The nine pointers in this article are intertwined, inter-related and overlapping.  Returning to the first point, “Refuse to decline”, we can look further for insight into how we can maintain robust brain health well into old age.  What we do now has an effect on who we will be–cognitively–at 100.  Here’s what Daniel Pink (in DRiVE: The Surprising Truth About What Motivates Us) says about performance and cognition:

“The real pathway to enduring performance particularly for creative and conceptual tasks, are these three things: autonomy, mastery, and purpose. Autonomy is self direction, mastery is our desire to get better and better at something that matters, purpose is our desire to do what we do in the service of something larger than ourselves. And those three building blocks are the building blocks that really lead to sustained, enduring motivation, particularly for the more complex conceptual, creative things that more and more of us are doing on the job.”

Dan has been our guest speaker in the UTD Expert Forum three times, and in February of 2010 he spoke of the Boomer challenge–of being 60 today, and how its qualitatively differently than being 60 in 1950 or1990. If you’re 60 today, maybe you have 25 or more good years left. People look back 25 years to when they were 35 and they say “That happened fast!” and may ask any or all of the following questions:

Are the next 25 years going to happen that fast?
And if they are, when am I going to do something that matters?
When am I going to leave a mark on the world?
What is my legacy going to be?
How am I going to be remembered?
When am I going to live my best life?
What is my purpose?
What contribution will I have made in my lifetime?

A dramatic quote from Pink will close this section: “When the cold front of demographics meets the warmer front of unrealized dreams, the result will be the thunderstorm of purpose, the likes of which the world has never seen.”
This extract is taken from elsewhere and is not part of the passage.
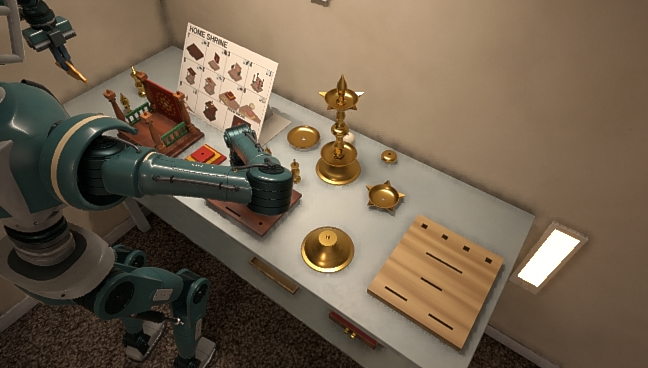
8.  Free yourself of the constraints of geography—go virtual.

In 1994, a year after I left my last corporate job I traveled to Sao Paulo, Brazil to present a newly created workshop to an innovative professional organization.  The title of the workshop was “The Virtual Corporation: New Strategies for a New Millennium and a Global Viewpoint.” The term “virtual corporation” came into general use in 1993, highlighted by articles in Business Week and Computerworld.  The book The Virtual Corporation by Davidow and Malone, published in 1992, defines a new kind of amorphous entity, “virtual companies…that have offices in many cities but no real physical headquarters and whose people live on the network.  …the organizations of the 21st century will be constantly reconfiguring themselves, because change is happening all the time and organizations that try to figure it out once and for all are wrong.” They envisioned  just a portion of the ultimate in connectedness we now take for granted—in business and in life. We could hardly imagine the enormous changes that would come in the 21st century and yet they reinforce these observations from the early 1990’s.

Why is the concept of the virtual corporation significant to Boomers in the second decade of the 21st century? The significance lies in the usefulness and the applicability of the concept.